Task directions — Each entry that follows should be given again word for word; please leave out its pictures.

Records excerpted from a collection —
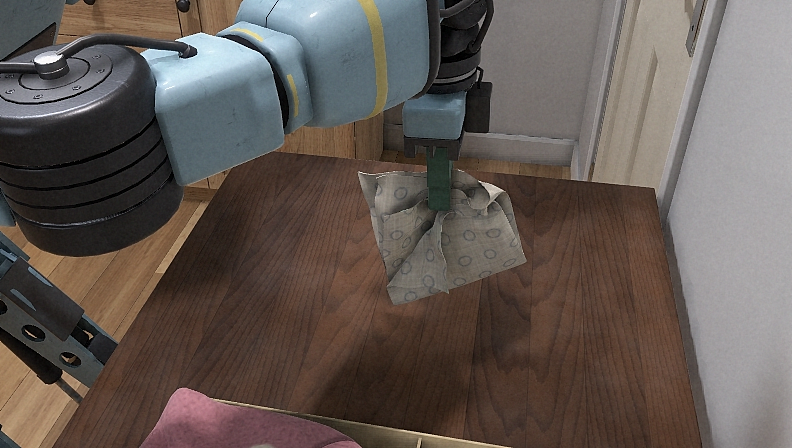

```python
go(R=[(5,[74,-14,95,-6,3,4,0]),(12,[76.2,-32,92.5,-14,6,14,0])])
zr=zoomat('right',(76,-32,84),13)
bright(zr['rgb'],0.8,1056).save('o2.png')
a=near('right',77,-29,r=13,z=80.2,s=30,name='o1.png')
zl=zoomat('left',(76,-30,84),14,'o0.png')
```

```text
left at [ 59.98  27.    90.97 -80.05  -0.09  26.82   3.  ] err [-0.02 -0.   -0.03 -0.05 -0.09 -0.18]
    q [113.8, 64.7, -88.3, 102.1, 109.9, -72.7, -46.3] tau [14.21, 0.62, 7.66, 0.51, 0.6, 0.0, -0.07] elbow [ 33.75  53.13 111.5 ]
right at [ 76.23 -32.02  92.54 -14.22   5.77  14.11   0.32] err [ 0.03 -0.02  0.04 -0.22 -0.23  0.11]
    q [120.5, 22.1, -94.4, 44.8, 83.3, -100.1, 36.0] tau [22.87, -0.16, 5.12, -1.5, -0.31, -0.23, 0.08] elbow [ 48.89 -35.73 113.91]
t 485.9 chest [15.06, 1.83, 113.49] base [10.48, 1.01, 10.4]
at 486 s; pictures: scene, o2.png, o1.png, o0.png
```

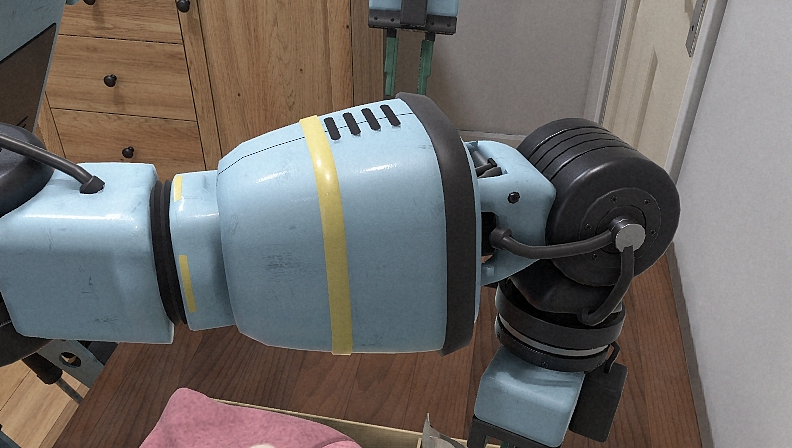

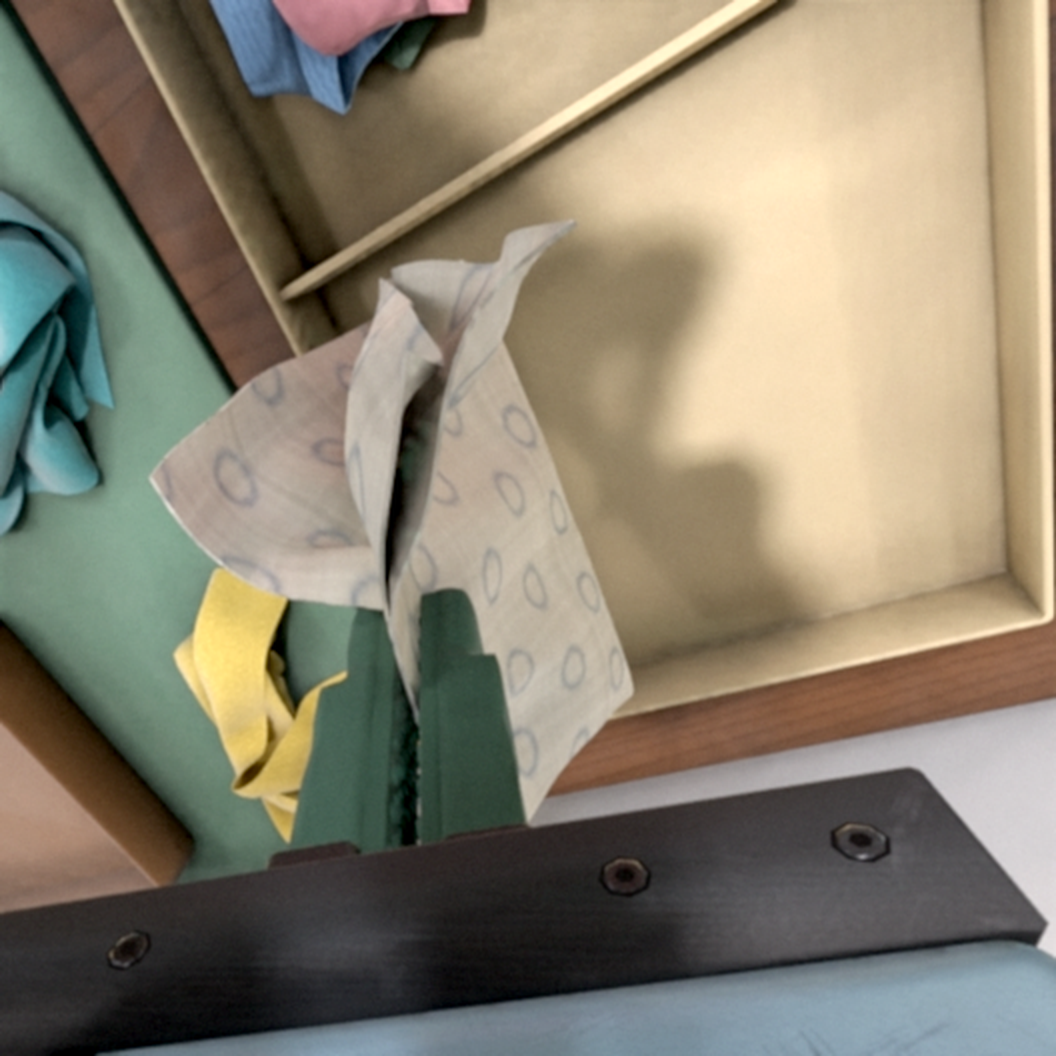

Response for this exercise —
```python
go(R=[(5,[74,-14,95,-6,3,4,0]),(12,[76.2,-32,92.5,-14,6,14,0])])
zr=zoomat('right',(76,-32,84),13)
bright(zr['rgb'],0.8,1056).save('o2.png')
a=near('right',77,-29,r=13,z=80.2,s=30,name='o1.png')
zl=zoomat('left',(76,-30,84),14,'o0.png')
```

```text
left at [ 59.98  27.    90.97 -80.05  -0.09  26.82   3.  ] err [-0.02 -0.   -0.03 -0.05 -0.09 -0.18]
    q [113.8, 64.7, -88.3, 102.1, 109.9, -72.7, -46.3] tau [14.21, 0.62, 7.66, 0.51, 0.6, 0.0, -0.07] elbow [ 33.75  53.13 111.5 ]
right at [ 76.23 -32.02  92.54 -14.22   5.77  14.11   0.32] err [ 0.03 -0.02  0.04 -0.22 -0.23  0.11]
    q [120.5, 22.1, -94.4, 44.8, 83.3, -100.1, 36.0] tau [22.87, -0.16, 5.12, -1.5, -0.31, -0.23, 0.08] elbow [ 48.89 -35.73 113.91]
t 485.9 chest [15.06, 1.83, 113.49] base [10.48, 1.01, 10.4]
at 486 s; pictures: scene, o2.png, o1.png, o0.png
```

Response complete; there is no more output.